Monday, January 22, 2018

The Dog Ate the FBI's Homework

FBI ‘Failed To Preserve’ Five Months Of Text Messages Between Anti-Trump FBI Agents
The FBI “failed to preserve” five months worth of text messages exchanged between Peter Strzok and Lisa Page, the two FBI employees who made pro-Clinton and anti-Trump comments while working on the Clinton email and the Russia collusion investigations.

The disclosure was made Friday in a letter sent by the Justice Department to the Senate Homeland Security and Governmental Affairs Committee (HSGAC).

“The Department wants to bring to your attention that the FBI’s technical system for retaining text messages sent and received on FBI mobile devices failed to preserve text messages for Mr. Strzok and Ms. Page,” Stephen Boyd, the assistant attorney general for legislative affairs at the Justice Department, wrote to Wisconsin Sen.
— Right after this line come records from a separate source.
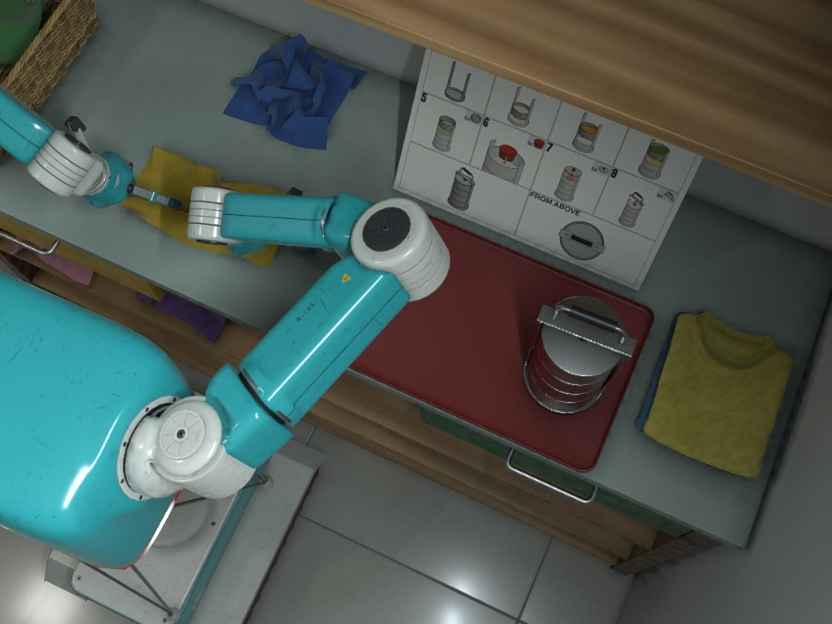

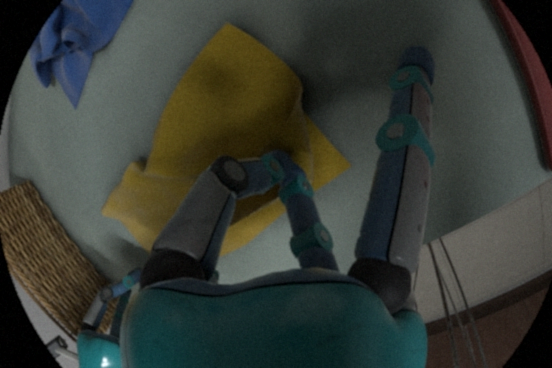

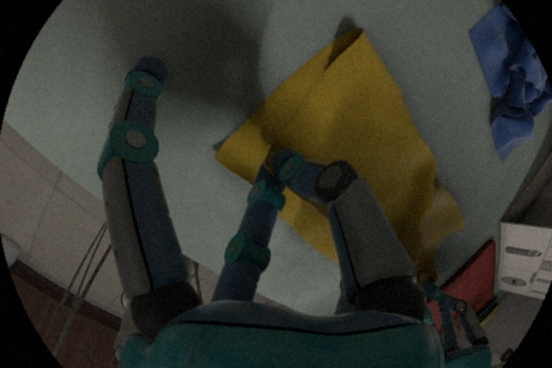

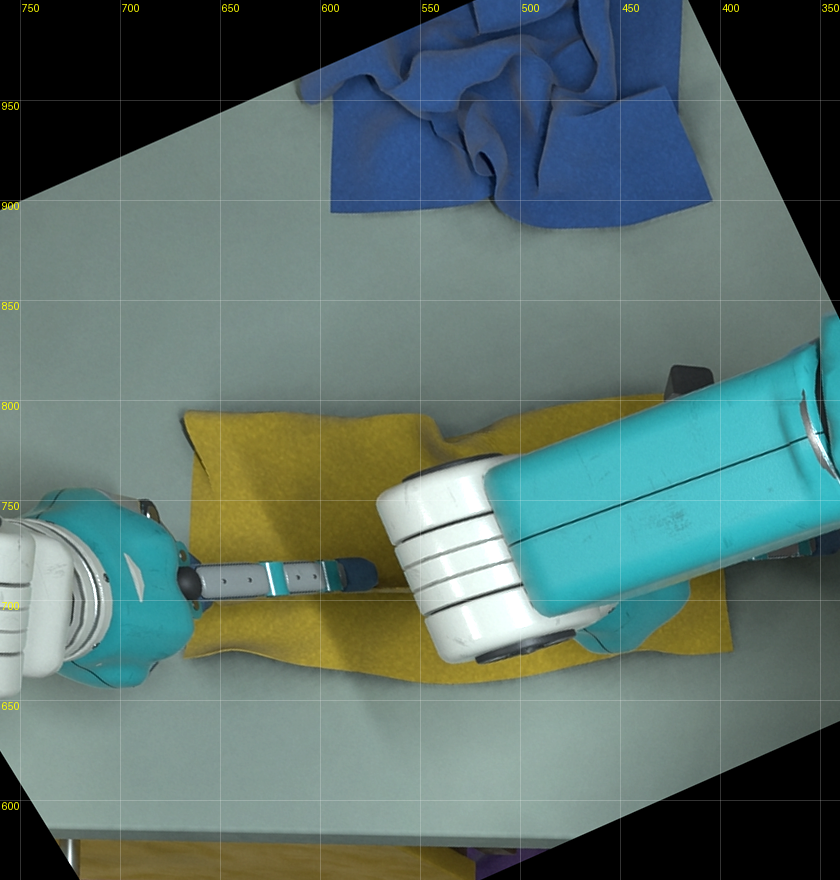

Ron Johnson, the chairman of HSGAC.

He said that texts are missing for the period between Dec. 14, 2016 and May 17, 2017.

Boyd attributed the failure to “misconfiguration issues related to rollouts, provisioning, and software upgrades that conflicted with the FBI’s collection capabilities.”

“The result was that data that should have been automatically collected and retained for long-term storage and retrieval was not collected,” Boyd wrote.

Strzok and Page were significant players in the Clinton and Trump investigations. As deputy chief of counterintelligence, Strzok oversaw the Trump investigation when it was opened in July 2016. Weeks earlier, he had wrapped up his work as one of the top investigators on the Clinton email probe.

Both worked on Special Counsel Robert Mueller’s Russia investigation until July 2017.
I'm inclined to give the FBI credit as being merely stupid instead of malicious in this particular goof, since some of the material revealed are pretty damning, like the fact that Strzok and Page apparently knew and commented on Comey's plan to exonerate Hillary even prior to her interview by the FBI. Surely, if there were a plot to hide this apparent collusion, they would have deep-sixed this text as well.

Still, this is evidence of lack of care with legal US archives, even after the revelation the Lois Lerner was using the fact that texts were not being properly archived in her attack on Tea Party non-profits.

Somebody needs to be fired, and not a lowly IT guy (it won't be a girl). It's like the Navy firing the Captains or even higher officers when their ships collides with a slow moving, non-maneuverable  cargo ship. It's the fault of the chain of command not making sure that their charges have the ability, and the will to enforce the rules.

If a company under investigation by the FBI reported that 5 months of records during a critical period were found to be missing due to a archival error, that they would meekly accept that? No, they would charge someone with something, and make their life miserable, just on principle.

But maybe, just maybe, I'm insufficiently cynical: The FBI didn’t come up with a lame excuse because that’s all they could come up with. They came up with a lame excuse because they think that’s all they need.